SA public schools need now, more than ever, social workers, school psychologists, and nurses that could teach classes of small groups of learners, or parents on how to cope with stress and anxiety, in addition to working with individual learners most in need of support. During this crisis period, schools without these professionals due to budget allocation will be in tougher positions.

These professionals may also be key in helping to decide how to handle changes in learner behavior or academic abilities, and making sure schools are not over-identifying learners with behavioral or learning disabilities when they may just be responding to stress.
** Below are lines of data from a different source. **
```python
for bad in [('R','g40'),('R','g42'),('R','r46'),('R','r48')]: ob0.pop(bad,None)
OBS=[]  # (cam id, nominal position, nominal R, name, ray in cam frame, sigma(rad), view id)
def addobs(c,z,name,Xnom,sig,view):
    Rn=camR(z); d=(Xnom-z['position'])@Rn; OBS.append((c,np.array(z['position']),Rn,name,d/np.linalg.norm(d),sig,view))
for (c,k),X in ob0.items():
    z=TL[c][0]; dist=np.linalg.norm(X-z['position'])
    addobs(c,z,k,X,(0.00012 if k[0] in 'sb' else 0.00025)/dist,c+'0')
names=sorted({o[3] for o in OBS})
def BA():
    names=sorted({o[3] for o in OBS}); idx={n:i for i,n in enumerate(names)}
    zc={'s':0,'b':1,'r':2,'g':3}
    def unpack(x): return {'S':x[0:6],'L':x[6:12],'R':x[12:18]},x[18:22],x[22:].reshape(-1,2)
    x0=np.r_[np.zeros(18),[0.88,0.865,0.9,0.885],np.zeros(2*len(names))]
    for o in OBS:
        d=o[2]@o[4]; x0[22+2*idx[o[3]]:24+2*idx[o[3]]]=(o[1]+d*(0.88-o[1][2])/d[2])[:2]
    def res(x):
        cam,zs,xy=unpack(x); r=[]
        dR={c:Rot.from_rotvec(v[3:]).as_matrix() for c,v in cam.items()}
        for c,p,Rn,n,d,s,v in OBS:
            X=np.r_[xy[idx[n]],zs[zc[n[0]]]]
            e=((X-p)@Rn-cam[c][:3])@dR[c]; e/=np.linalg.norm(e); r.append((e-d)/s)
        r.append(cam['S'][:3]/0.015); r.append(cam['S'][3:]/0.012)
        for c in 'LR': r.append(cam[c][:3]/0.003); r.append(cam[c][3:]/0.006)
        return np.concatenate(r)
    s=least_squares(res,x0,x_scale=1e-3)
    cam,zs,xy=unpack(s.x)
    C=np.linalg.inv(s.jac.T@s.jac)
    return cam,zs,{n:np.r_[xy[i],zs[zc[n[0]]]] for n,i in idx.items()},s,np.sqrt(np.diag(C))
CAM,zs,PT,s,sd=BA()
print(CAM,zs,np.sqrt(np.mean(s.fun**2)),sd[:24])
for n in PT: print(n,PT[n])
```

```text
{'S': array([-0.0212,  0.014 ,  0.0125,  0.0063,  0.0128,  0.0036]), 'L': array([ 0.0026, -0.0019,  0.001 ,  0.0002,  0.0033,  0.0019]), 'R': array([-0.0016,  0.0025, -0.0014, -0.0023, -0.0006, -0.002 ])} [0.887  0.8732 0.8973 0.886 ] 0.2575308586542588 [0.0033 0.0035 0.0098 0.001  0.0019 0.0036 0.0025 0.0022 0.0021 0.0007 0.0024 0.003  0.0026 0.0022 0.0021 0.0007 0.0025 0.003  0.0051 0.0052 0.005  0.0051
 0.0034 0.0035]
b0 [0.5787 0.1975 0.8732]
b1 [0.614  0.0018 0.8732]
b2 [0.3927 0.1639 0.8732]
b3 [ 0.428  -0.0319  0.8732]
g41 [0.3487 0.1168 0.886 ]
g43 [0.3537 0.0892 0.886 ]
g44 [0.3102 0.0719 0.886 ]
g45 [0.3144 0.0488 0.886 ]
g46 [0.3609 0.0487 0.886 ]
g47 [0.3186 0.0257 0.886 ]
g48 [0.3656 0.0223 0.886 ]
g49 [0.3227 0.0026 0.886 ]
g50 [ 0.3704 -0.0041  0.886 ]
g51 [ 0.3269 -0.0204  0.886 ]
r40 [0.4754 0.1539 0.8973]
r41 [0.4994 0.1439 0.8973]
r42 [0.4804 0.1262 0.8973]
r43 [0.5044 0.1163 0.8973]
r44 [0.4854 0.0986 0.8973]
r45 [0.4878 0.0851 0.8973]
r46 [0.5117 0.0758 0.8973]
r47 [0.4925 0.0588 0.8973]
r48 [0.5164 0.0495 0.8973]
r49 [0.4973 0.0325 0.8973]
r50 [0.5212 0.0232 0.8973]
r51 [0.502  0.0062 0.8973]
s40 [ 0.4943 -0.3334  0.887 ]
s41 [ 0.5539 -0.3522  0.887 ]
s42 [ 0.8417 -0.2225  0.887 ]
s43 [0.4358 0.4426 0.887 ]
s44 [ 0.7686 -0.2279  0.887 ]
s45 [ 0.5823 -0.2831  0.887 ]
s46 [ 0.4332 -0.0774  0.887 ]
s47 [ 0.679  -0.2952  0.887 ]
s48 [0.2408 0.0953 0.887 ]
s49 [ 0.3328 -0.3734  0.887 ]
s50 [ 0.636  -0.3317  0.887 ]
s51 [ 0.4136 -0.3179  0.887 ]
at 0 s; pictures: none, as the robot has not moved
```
When the learners return to school, the behaviors that teachers will be seeing in the immediate short term may or may not be typical for them as they move forward a couple of months into the school year.

  1. Integrate corona-virus into the Curriculum

Another way the Department of Education should try to help learners when they return to school is to integrate virus-related content into the school curriculum. For example:

  • Social Science lessons can examine the current social inequalities by examining some communities which are affected by COVID-19 more than others.
  • English classes can include creative writing about the hidden costs of the pandemic on learner’s lives.
  • Science classes can examine the ecological determinants of infectious diseases.

Of course, teachers would have to think about how to design content that is grade-appropriate, and creating new lesson plans might be very challenging when teachers are dealing with so many other changes.

But addressing the pandemic head-on could help our learners make sense of what is happening in the world and also have academic benefits. We believe that learners can do well in school when the curriculum is connected to their personal experiences. Sometimes adults are reluctant to talk about scary events to their children because they don’t want to make their children feel bad. But asking children to talk about their experiences is a good idea. As adults, we need to model, to the extent that we can, a healthy response to this significant stress that everybody has experienced.